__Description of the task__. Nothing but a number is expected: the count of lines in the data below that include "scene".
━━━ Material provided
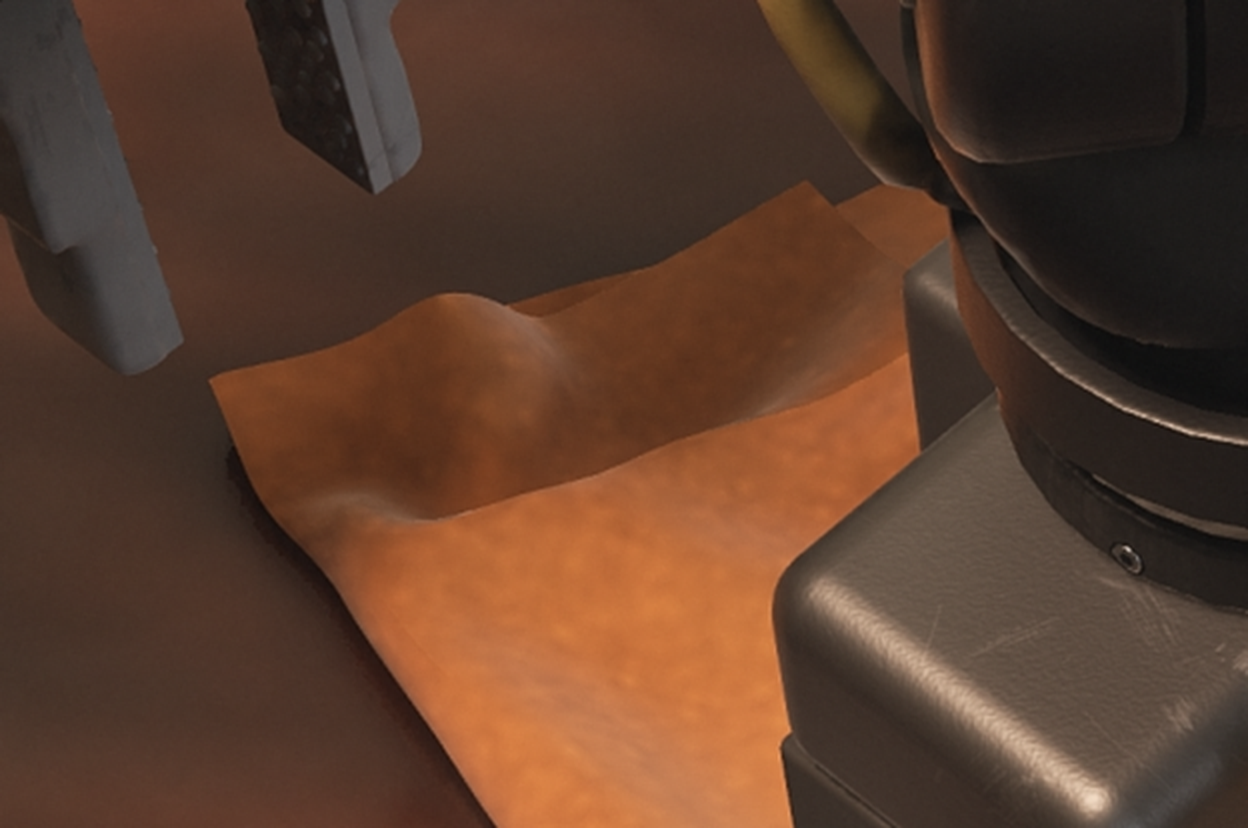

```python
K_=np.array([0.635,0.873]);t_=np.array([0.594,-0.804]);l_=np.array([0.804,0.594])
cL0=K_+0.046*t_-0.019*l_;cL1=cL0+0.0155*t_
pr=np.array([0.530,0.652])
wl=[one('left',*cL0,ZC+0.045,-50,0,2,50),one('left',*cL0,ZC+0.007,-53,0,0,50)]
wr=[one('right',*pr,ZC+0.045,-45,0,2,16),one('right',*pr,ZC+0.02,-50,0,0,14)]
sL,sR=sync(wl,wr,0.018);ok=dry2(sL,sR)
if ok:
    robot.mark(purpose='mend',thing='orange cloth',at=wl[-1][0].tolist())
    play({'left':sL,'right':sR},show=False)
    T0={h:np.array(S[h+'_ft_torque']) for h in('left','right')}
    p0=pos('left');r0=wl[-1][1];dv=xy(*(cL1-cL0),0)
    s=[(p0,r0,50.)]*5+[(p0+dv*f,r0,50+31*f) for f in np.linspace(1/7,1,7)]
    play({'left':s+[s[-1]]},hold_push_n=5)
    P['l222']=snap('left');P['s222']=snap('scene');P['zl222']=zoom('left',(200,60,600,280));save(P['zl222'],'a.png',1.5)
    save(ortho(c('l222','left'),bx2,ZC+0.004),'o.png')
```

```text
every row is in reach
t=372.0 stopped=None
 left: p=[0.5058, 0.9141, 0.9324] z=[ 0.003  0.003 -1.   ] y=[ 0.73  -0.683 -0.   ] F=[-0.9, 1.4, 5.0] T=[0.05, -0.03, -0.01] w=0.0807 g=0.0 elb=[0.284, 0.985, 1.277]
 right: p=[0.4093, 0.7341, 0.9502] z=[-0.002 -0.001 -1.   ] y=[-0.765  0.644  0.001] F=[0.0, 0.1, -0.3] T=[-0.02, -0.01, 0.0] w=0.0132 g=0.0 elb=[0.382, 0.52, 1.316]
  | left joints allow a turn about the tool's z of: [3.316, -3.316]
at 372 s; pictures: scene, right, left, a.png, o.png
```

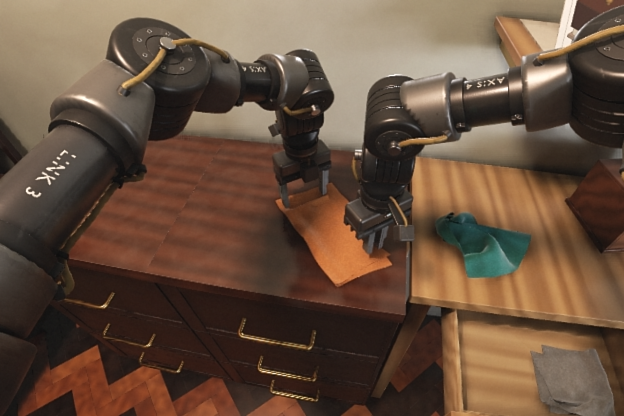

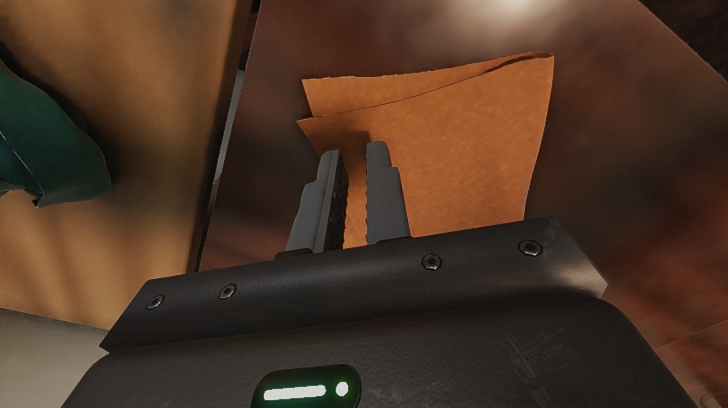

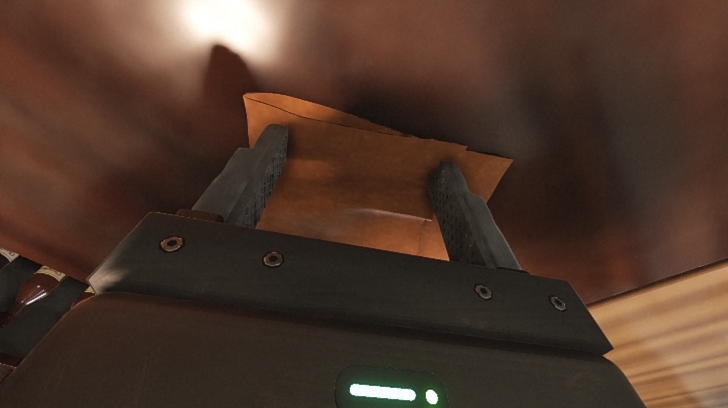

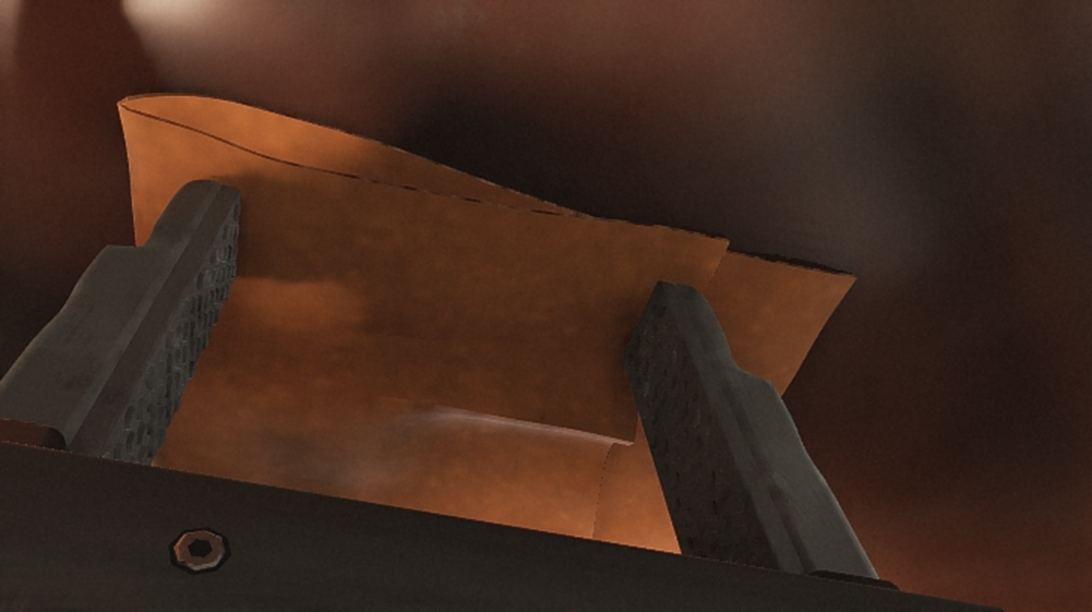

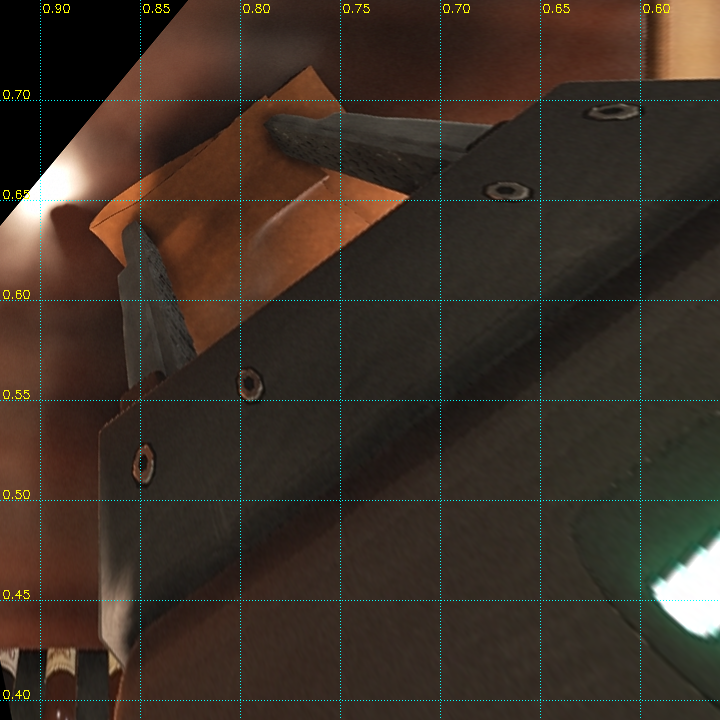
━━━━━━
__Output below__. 2